Publié le 15-12-2015 13:38:31 Modifié le 15-12-2015 13:38:31
La COP21, c’est fini. Accord, il y a eu. Pour certains, il est historique, pour d’autres, il passe totalement à côté des enjeux. Quel est donc le vrai bilan de ce rendez-vous mondial ?
Du point de vue des pays, qui se réunissent chaque année depuis 21 ans et dont les négociations ont souvent échoué, comme lors de la COP15 à Copenhague, il est vrai que c’est historique. 195 pays qui s’accordent sur 29 articles, après un marathon de 2 500 réunions en 13 jours et 13 nuits, après avoir mangé 7 000 pommes (apparemment pas bio mais à l’effigie de la COP21), après avoir bu plus de 70 000 cafés dans 25 000 écocups, après avoir généré 20 tonnes de biodéchets et entraîné probablement l’émission de 300 000 tonnes d’équivalent CO2, on peut dire que c’est historique. Et il ne fallait probablement pas attendre d’avantage d’une telle rencontre.
Plus sérieusement, du point de vue purement politique et diplomatique, il faut reconnaître l’avancée. Les pays les plus pollueurs comme les États- Unis et la Chine et ceux qui avaient quitté le protocole de Kyoto comme le Canada ont accepté l’accord de Paris. Par là, ils reconnaissent, au moins en théorie, leur responsabilité dans le réchauffement climatique.
Cette simple prise de conscience peut être vue comme historique et même indispensable ! L’heure est maintenant à la ratification. Car oui, les 195 pays ont adopté le texte mais, pour entrer en vigueur en 2020, ce dernier devra être ratifié par au moins 55 pays, représentant au minimum 55 % des émissions mondiales de gaz à effet de serre. Rappelons que selon les mêmes conditions, le protocole de Kyoto était entré en vigueur huit ans après sa signature…
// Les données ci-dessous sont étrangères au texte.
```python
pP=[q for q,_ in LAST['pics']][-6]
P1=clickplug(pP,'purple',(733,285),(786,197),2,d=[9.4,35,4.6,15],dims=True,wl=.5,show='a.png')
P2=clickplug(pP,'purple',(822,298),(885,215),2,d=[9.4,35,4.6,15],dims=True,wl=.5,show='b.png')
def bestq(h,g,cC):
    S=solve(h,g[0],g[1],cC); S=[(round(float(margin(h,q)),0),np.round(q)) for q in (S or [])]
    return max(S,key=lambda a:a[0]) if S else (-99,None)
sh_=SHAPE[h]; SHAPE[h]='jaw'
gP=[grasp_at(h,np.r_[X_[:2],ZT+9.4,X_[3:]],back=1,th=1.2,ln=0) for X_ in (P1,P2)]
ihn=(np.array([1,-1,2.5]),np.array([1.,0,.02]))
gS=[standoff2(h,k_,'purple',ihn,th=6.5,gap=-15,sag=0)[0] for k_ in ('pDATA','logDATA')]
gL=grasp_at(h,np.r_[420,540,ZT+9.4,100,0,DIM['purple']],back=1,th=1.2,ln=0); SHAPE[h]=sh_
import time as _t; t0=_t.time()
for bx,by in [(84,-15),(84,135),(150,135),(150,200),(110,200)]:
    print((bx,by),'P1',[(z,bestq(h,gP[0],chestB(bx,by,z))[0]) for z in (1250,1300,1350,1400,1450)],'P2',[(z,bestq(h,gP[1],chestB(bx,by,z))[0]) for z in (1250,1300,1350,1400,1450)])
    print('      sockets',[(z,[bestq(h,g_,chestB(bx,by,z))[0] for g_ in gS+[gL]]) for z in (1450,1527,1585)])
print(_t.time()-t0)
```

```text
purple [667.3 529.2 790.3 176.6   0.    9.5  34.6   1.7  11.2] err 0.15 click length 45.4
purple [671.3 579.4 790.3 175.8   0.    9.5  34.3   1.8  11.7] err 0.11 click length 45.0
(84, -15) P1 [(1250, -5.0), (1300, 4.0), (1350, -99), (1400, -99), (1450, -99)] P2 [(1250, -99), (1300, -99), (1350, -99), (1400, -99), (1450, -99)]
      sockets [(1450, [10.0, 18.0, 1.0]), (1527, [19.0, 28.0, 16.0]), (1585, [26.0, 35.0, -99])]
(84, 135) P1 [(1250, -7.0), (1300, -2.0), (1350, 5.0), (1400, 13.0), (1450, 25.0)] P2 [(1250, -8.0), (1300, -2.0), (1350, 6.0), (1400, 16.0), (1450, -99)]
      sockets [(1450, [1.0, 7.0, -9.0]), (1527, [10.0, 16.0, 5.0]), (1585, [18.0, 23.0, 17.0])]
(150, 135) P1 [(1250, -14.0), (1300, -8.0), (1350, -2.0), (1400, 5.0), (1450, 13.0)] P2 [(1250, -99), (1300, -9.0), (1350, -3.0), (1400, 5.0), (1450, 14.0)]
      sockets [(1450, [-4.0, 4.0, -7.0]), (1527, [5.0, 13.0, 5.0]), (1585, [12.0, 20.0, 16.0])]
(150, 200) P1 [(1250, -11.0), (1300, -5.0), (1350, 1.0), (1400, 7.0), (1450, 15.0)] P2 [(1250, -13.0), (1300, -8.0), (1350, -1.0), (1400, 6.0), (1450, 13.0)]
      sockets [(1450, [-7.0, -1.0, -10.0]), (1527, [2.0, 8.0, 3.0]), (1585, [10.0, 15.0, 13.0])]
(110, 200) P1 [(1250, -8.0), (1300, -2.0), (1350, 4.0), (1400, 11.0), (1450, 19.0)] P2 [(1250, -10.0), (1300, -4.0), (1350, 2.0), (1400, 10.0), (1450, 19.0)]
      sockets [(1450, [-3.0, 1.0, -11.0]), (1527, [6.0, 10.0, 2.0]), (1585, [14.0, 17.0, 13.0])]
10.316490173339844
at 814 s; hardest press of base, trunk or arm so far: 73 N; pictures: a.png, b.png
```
Si les scientifiques comme les ONG saluent en grande majorité l’adoption d’un accord international, la plupart d’entre eux le juge tout de même insuffisant. Le GIEC disait : pas plus de 2°C d’ici la fin du siècle. Même pas peur ! L’accord de Paris va plus loin et appelle les signataires à limiter la hausse des températures à 1,5° C. Comment ? On verra plus tard. Pour le moment, l’ensemble de leurs engagements de réduction de gaz à effet de serre nous emmène vers un réchauffement de plus de 3° C…
« C’est l’ampleur de la fumisterie qui est historique », réagit Jean-Marie Bonnet, membre d’Attac et de la Coalition Climat Touraine. « Les procédures contraignantes envahissent les accords de libre-échange mais dans l’accord de Paris, il n’y a rien… Les petits États insulaires vont disparaître sous l’eau mais aucun pays riche ne prend d’engagement clair ni pour arrêter ça ni pour financer les dégâts. » Autrement dit, si un pays ne remplit pas les objectifs annoncés, ou pire, si ses émissions de gaz à effet de serre augmentent, aucune sanction ne sera prise contre lui.
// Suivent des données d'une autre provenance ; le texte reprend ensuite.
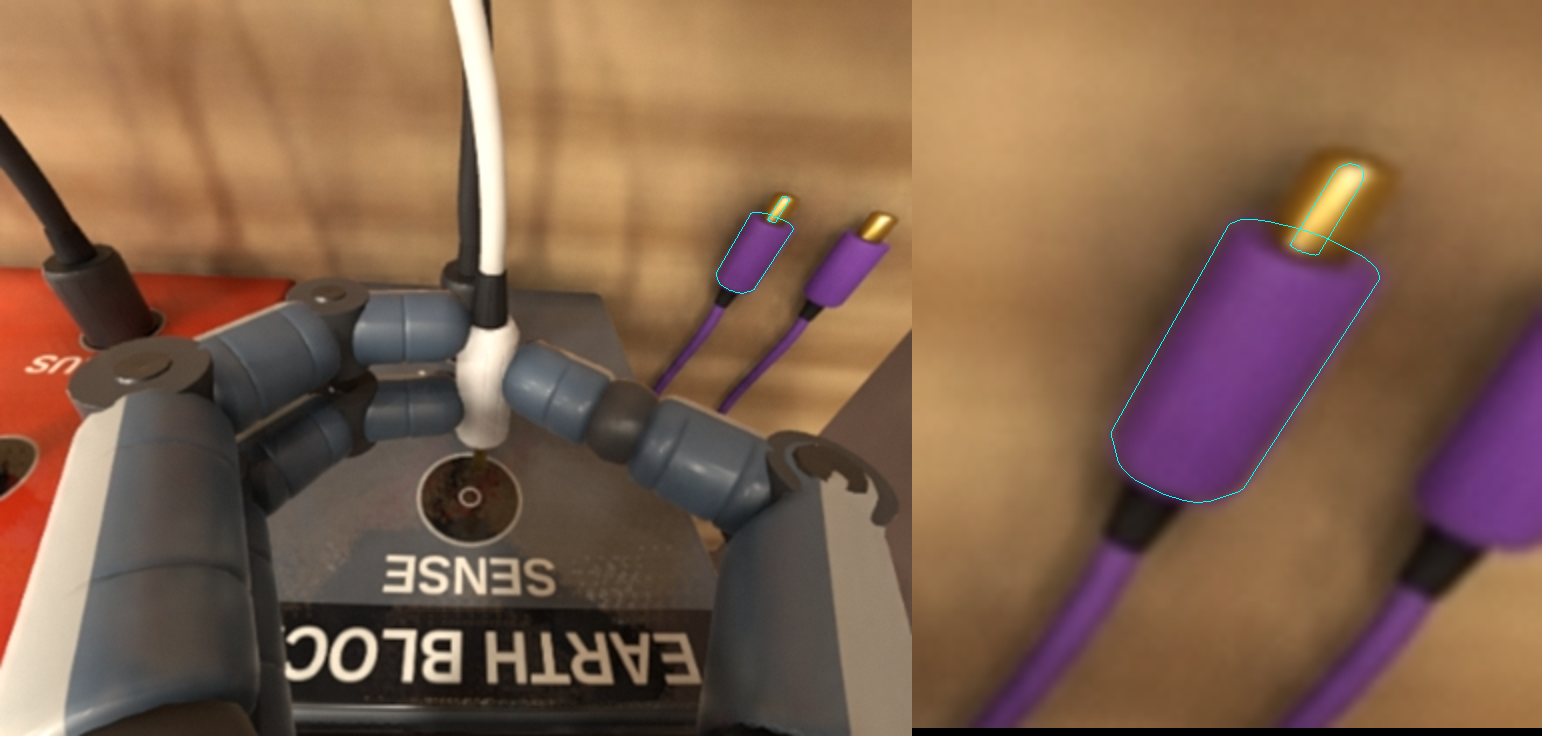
Donc historique à certains égards, admettons ! Indispensable, probablement ! Mais au-delà de la conclusion de l’accord lui-même, l’enjeu de cette COP21 était aussi de mettre en mouvement l’humanité entière. Si un accord entre les États fixe règles et objectifs, l’accomplissement revient concrètement aux territoires où agissent citoyens, entreprises locales, associations et institutions. Sur ce plan-là et malgré l’état d’urgence, la COP21 pourrait bien marquer un tournant historique. Pendant près de 15 jours, les médias ont largement parlé environnement, des problèmes et des solutions ; les citoyens et militants se sont mobilisés : 2 300 marches pour le climat ont été organisées à travers le monde, selon le site Novethic. Et la vingtaine de Coalition climat qui s’est constituée à cette occasion devrait porter ses fruits.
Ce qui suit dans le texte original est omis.